There are brilliant cameos of other members of Waugh's and the Lygons' circle and a marvellous evocation of the uninhibited party-going and eccentricity of the upper classes in the 20s and 30s which gave Waugh such marvellous copy. Paula Bryne shows how most of Waugh's fictional characters were a composite of two real people so the creation of Sebastian Flyte was inspired not only by Hugh Lygon but also Wuagh's Oxford undergraduate lover Alistair Graham though it is hard to see the rest of the Flyte siblings as other than straight copies of the Lygons.
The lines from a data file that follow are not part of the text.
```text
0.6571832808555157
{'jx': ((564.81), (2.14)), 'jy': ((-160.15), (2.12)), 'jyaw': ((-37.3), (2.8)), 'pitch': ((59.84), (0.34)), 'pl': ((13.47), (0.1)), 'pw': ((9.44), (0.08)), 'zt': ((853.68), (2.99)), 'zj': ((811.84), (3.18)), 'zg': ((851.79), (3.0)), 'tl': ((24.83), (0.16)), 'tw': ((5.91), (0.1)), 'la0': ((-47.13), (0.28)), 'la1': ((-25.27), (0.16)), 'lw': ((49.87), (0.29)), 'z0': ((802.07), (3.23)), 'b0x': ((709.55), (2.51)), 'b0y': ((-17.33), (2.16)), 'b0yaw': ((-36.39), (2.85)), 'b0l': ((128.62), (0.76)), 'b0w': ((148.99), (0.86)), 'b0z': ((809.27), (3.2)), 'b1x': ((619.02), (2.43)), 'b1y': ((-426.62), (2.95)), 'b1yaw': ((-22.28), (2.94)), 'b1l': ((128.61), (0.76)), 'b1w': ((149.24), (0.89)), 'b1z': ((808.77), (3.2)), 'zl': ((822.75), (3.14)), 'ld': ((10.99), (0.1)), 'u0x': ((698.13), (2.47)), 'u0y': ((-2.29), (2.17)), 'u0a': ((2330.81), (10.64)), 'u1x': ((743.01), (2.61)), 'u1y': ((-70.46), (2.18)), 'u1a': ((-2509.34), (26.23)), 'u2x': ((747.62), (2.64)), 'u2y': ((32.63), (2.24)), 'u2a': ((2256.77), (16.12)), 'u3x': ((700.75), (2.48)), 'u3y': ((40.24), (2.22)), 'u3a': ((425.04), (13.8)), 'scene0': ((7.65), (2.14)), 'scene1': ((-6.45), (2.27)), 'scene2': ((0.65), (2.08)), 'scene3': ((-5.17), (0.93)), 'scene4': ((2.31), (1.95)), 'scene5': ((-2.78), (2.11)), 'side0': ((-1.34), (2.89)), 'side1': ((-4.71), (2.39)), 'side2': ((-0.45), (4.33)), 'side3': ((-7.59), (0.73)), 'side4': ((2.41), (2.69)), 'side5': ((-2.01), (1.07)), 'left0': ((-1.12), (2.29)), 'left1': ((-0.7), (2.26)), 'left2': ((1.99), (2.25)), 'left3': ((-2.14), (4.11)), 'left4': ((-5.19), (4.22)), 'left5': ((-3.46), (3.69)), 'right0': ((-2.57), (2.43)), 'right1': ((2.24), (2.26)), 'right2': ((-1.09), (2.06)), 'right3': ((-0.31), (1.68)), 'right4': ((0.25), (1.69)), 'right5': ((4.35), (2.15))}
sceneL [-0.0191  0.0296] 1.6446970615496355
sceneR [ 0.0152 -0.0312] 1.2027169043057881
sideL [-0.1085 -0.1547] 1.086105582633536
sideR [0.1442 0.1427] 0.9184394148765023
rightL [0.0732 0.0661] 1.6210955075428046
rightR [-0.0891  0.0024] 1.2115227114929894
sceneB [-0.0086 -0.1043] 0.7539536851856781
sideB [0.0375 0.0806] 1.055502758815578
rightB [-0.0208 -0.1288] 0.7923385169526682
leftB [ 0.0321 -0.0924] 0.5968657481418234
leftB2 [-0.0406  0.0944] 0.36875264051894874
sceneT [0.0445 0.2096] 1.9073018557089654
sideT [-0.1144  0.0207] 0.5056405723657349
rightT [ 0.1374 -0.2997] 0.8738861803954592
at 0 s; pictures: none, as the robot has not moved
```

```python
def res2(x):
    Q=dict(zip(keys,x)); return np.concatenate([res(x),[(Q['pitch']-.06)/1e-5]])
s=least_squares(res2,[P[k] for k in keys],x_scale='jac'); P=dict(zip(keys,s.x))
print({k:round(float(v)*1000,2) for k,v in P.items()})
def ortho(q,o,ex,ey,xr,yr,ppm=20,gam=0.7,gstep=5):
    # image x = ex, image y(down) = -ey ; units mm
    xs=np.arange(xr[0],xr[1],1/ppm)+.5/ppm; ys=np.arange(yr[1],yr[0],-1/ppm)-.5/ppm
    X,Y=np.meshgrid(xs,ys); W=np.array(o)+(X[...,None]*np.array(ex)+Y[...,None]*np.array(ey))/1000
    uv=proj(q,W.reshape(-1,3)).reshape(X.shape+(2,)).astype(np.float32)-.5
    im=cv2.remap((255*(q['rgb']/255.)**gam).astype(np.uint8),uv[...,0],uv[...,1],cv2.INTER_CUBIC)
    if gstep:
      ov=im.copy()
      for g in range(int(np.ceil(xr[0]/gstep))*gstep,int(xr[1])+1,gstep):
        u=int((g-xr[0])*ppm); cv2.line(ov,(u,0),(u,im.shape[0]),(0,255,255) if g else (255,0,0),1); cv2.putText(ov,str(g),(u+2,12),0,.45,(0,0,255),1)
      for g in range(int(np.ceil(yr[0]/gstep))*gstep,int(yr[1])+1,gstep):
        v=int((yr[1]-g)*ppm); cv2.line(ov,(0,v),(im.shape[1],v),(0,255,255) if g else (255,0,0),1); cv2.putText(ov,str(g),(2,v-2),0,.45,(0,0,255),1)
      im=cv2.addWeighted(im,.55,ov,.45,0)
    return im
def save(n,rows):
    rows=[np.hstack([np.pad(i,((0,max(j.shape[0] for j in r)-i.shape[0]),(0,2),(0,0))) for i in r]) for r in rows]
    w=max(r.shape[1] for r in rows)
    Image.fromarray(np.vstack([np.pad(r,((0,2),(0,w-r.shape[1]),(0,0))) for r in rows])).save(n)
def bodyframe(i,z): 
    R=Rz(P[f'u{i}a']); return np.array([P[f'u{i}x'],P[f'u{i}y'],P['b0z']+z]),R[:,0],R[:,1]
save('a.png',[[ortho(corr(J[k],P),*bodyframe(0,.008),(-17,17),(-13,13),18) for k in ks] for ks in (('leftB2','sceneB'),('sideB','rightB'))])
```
Paula Bryne writes like a dream and the book is, in turn, funny, outrageous, scandalous and tragic and it perfectly captures the era of the Brideshead generation. Evelyn Waugh's imagination was so absorbed by the Lygons that after the Second World War when age and time had destroyed the joyous abandon of that era and the people he loved Waugh lost himself and his writing failed while he degenerated into an irascible caricature of his former self.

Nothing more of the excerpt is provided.